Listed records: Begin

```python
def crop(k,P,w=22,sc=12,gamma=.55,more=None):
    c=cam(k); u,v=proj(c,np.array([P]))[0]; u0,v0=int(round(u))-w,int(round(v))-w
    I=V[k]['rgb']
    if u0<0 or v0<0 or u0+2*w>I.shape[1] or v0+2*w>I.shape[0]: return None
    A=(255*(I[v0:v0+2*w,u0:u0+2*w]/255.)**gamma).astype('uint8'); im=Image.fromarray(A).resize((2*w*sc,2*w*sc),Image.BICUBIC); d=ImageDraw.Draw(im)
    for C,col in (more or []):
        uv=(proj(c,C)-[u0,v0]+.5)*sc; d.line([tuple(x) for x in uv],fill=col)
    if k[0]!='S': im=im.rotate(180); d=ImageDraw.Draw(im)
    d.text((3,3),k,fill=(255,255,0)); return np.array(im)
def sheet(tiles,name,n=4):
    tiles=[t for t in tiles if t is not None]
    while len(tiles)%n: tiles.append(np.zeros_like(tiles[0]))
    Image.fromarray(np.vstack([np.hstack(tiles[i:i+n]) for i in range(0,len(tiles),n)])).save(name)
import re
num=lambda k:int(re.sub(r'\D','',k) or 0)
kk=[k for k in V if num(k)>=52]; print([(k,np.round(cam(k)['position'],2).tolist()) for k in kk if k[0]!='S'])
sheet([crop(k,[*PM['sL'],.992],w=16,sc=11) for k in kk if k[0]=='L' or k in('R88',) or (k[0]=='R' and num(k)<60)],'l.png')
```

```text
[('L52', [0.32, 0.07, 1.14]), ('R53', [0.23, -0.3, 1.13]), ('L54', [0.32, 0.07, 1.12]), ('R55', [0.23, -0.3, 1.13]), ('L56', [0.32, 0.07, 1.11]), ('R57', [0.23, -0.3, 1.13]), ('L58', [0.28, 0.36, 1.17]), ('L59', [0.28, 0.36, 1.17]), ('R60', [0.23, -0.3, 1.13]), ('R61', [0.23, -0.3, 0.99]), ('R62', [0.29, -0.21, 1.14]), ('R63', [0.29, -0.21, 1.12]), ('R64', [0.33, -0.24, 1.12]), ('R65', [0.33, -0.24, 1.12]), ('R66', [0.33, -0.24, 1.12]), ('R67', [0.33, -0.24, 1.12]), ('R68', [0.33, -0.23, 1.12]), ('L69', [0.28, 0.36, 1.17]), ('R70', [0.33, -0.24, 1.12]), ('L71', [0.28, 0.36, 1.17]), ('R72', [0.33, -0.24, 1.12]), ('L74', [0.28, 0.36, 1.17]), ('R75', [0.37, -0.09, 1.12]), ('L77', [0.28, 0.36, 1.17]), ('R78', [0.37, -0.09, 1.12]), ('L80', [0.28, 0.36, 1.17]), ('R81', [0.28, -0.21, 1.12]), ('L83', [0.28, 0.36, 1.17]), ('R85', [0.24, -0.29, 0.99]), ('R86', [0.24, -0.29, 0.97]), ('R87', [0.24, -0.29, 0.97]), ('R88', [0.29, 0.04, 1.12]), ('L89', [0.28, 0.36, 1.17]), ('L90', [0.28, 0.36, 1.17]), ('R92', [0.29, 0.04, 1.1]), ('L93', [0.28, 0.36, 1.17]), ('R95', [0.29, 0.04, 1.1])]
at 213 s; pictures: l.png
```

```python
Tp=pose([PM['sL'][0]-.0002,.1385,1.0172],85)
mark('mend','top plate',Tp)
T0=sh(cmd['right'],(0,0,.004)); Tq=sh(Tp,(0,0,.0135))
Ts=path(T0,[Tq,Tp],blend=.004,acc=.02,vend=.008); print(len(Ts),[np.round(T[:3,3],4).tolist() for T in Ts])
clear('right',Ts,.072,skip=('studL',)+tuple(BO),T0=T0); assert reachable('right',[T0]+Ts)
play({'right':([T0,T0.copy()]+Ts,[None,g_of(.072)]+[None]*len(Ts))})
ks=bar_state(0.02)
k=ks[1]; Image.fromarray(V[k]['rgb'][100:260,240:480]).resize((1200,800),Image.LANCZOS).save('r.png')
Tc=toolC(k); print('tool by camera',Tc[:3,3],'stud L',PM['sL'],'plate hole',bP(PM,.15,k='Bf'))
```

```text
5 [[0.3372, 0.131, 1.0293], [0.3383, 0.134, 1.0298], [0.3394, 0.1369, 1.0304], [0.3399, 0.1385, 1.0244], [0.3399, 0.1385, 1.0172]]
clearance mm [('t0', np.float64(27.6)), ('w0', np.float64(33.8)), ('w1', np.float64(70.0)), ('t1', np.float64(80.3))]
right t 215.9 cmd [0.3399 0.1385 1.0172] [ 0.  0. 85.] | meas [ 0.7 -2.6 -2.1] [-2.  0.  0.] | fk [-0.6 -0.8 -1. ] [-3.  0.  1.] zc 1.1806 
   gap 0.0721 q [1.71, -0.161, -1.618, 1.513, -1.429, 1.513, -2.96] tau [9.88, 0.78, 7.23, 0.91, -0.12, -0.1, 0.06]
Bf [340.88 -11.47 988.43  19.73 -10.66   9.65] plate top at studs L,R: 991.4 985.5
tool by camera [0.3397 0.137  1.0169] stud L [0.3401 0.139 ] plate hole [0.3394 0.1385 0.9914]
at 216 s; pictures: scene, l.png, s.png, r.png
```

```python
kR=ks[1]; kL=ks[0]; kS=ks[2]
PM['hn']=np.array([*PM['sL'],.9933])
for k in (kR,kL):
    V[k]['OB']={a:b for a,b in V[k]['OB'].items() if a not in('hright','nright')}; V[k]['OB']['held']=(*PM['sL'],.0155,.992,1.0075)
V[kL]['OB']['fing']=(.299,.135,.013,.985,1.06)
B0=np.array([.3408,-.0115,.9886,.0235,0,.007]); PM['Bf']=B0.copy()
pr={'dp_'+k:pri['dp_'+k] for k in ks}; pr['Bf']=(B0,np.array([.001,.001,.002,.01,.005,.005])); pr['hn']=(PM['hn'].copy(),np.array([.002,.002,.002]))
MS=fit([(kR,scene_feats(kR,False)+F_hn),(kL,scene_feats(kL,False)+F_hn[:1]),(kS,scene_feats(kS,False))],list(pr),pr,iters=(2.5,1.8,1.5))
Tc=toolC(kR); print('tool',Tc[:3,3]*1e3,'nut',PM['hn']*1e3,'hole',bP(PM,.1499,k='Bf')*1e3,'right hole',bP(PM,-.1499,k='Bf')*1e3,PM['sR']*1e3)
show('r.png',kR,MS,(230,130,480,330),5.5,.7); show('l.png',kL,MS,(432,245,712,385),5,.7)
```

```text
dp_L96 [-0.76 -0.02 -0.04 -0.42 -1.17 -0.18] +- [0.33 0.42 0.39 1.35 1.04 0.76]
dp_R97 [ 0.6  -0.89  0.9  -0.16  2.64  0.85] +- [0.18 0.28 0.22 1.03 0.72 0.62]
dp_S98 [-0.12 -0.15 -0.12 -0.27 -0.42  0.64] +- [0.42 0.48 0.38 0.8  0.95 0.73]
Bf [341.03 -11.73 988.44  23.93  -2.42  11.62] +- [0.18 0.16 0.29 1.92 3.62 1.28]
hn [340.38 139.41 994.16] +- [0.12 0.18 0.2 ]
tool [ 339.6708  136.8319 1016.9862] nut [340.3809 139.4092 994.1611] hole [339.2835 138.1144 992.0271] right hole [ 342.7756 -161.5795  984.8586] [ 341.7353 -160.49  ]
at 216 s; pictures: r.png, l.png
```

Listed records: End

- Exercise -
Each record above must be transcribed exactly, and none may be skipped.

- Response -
```python
def crop(k,P,w=22,sc=12,gamma=.55,more=None):
    c=cam(k); u,v=proj(c,np.array([P]))[0]; u0,v0=int(round(u))-w,int(round(v))-w
    I=V[k]['rgb']
    if u0<0 or v0<0 or u0+2*w>I.shape[1] or v0+2*w>I.shape[0]: return None
    A=(255*(I[v0:v0+2*w,u0:u0+2*w]/255.)**gamma).astype('uint8'); im=Image.fromarray(A).resize((2*w*sc,2*w*sc),Image.BICUBIC); d=ImageDraw.Draw(im)
    for C,col in (more or []):
        uv=(proj(c,C)-[u0,v0]+.5)*sc; d.line([tuple(x) for x in uv],fill=col)
    if k[0]!='S': im=im.rotate(180); d=ImageDraw.Draw(im)
    d.text((3,3),k,fill=(255,255,0)); return np.array(im)
def sheet(tiles,name,n=4):
    tiles=[t for t in tiles if t is not None]
    while len(tiles)%n: tiles.append(np.zeros_like(tiles[0]))
    Image.fromarray(np.vstack([np.hstack(tiles[i:i+n]) for i in range(0,len(tiles),n)])).save(name)
import re
num=lambda k:int(re.sub(r'\D','',k) or 0)
kk=[k for k in V if num(k)>=52]; print([(k,np.round(cam(k)['position'],2).tolist()) for k in kk if k[0]!='S'])
sheet([crop(k,[*PM['sL'],.992],w=16,sc=11) for k in kk if k[0]=='L' or k in('R88',) or (k[0]=='R' and num(k)<60)],'l.png')
```

```text
[('L52', [0.32, 0.07, 1.14]), ('R53', [0.23, -0.3, 1.13]), ('L54', [0.32, 0.07, 1.12]), ('R55', [0.23, -0.3, 1.13]), ('L56', [0.32, 0.07, 1.11]), ('R57', [0.23, -0.3, 1.13]), ('L58', [0.28, 0.36, 1.17]), ('L59', [0.28, 0.36, 1.17]), ('R60', [0.23, -0.3, 1.13]), ('R61', [0.23, -0.3, 0.99]), ('R62', [0.29, -0.21, 1.14]), ('R63', [0.29, -0.21, 1.12]), ('R64', [0.33, -0.24, 1.12]), ('R65', [0.33, -0.24, 1.12]), ('R66', [0.33, -0.24, 1.12]), ('R67', [0.33, -0.24, 1.12]), ('R68', [0.33, -0.23, 1.12]), ('L69', [0.28, 0.36, 1.17]), ('R70', [0.33, -0.24, 1.12]), ('L71', [0.28, 0.36, 1.17]), ('R72', [0.33, -0.24, 1.12]), ('L74', [0.28, 0.36, 1.17]), ('R75', [0.37, -0.09, 1.12]), ('L77', [0.28, 0.36, 1.17]), ('R78', [0.37, -0.09, 1.12]), ('L80', [0.28, 0.36, 1.17]), ('R81', [0.28, -0.21, 1.12]), ('L83', [0.28, 0.36, 1.17]), ('R85', [0.24, -0.29, 0.99]), ('R86', [0.24, -0.29, 0.97]), ('R87', [0.24, -0.29, 0.97]), ('R88', [0.29, 0.04, 1.12]), ('L89', [0.28, 0.36, 1.17]), ('L90', [0.28, 0.36, 1.17]), ('R92', [0.29, 0.04, 1.1]), ('L93', [0.28, 0.36, 1.17]), ('R95', [0.29, 0.04, 1.1])]
at 213 s; pictures: l.png
```

```python
Tp=pose([PM['sL'][0]-.0002,.1385,1.0172],85)
mark('mend','top plate',Tp)
T0=sh(cmd['right'],(0,0,.004)); Tq=sh(Tp,(0,0,.0135))
Ts=path(T0,[Tq,Tp],blend=.004,acc=.02,vend=.008); print(len(Ts),[np.round(T[:3,3],4).tolist() for T in Ts])
clear('right',Ts,.072,skip=('studL',)+tuple(BO),T0=T0); assert reachable('right',[T0]+Ts)
play({'right':([T0,T0.copy()]+Ts,[None,g_of(.072)]+[None]*len(Ts))})
ks=bar_state(0.02)
k=ks[1]; Image.fromarray(V[k]['rgb'][100:260,240:480]).resize((1200,800),Image.LANCZOS).save('r.png')
Tc=toolC(k); print('tool by camera',Tc[:3,3],'stud L',PM['sL'],'plate hole',bP(PM,.15,k='Bf'))
```

```text
5 [[0.3372, 0.131, 1.0293], [0.3383, 0.134, 1.0298], [0.3394, 0.1369, 1.0304], [0.3399, 0.1385, 1.0244], [0.3399, 0.1385, 1.0172]]
clearance mm [('t0', np.float64(27.6)), ('w0', np.float64(33.8)), ('w1', np.float64(70.0)), ('t1', np.float64(80.3))]
right t 215.9 cmd [0.3399 0.1385 1.0172] [ 0.  0. 85.] | meas [ 0.7 -2.6 -2.1] [-2.  0.  0.] | fk [-0.6 -0.8 -1. ] [-3.  0.  1.] zc 1.1806 
   gap 0.0721 q [1.71, -0.161, -1.618, 1.513, -1.429, 1.513, -2.96] tau [9.88, 0.78, 7.23, 0.91, -0.12, -0.1, 0.06]
Bf [340.88 -11.47 988.43  19.73 -10.66   9.65] plate top at studs L,R: 991.4 985.5
tool by camera [0.3397 0.137  1.0169] stud L [0.3401 0.139 ] plate hole [0.3394 0.1385 0.9914]
at 216 s; pictures: scene, l.png, s.png, r.png
```

```python
kR=ks[1]; kL=ks[0]; kS=ks[2]
PM['hn']=np.array([*PM['sL'],.9933])
for k in (kR,kL):
    V[k]['OB']={a:b for a,b in V[k]['OB'].items() if a not in('hright','nright')}; V[k]['OB']['held']=(*PM['sL'],.0155,.992,1.0075)
V[kL]['OB']['fing']=(.299,.135,.013,.985,1.06)
B0=np.array([.3408,-.0115,.9886,.0235,0,.007]); PM['Bf']=B0.copy()
pr={'dp_'+k:pri['dp_'+k] for k in ks}; pr['Bf']=(B0,np.array([.001,.001,.002,.01,.005,.005])); pr['hn']=(PM['hn'].copy(),np.array([.002,.002,.002]))
MS=fit([(kR,scene_feats(kR,False)+F_hn),(kL,scene_feats(kL,False)+F_hn[:1]),(kS,scene_feats(kS,False))],list(pr),pr,iters=(2.5,1.8,1.5))
Tc=toolC(kR); print('tool',Tc[:3,3]*1e3,'nut',PM['hn']*1e3,'hole',bP(PM,.1499,k='Bf')*1e3,'right hole',bP(PM,-.1499,k='Bf')*1e3,PM['sR']*1e3)
show('r.png',kR,MS,(230,130,480,330),5.5,.7); show('l.png',kL,MS,(432,245,712,385),5,.7)
```

```text
dp_L96 [-0.76 -0.02 -0.04 -0.42 -1.17 -0.18] +- [0.33 0.42 0.39 1.35 1.04 0.76]
dp_R97 [ 0.6  -0.89  0.9  -0.16  2.64  0.85] +- [0.18 0.28 0.22 1.03 0.72 0.62]
dp_S98 [-0.12 -0.15 -0.12 -0.27 -0.42  0.64] +- [0.42 0.48 0.38 0.8  0.95 0.73]
Bf [341.03 -11.73 988.44  23.93  -2.42  11.62] +- [0.18 0.16 0.29 1.92 3.62 1.28]
hn [340.38 139.41 994.16] +- [0.12 0.18 0.2 ]
tool [ 339.6708  136.8319 1016.9862] nut [340.3809 139.4092 994.1611] hole [339.2835 138.1144 992.0271] right hole [ 342.7756 -161.5795  984.8586] [ 341.7353 -160.49  ]
at 216 s; pictures: r.png, l.png
```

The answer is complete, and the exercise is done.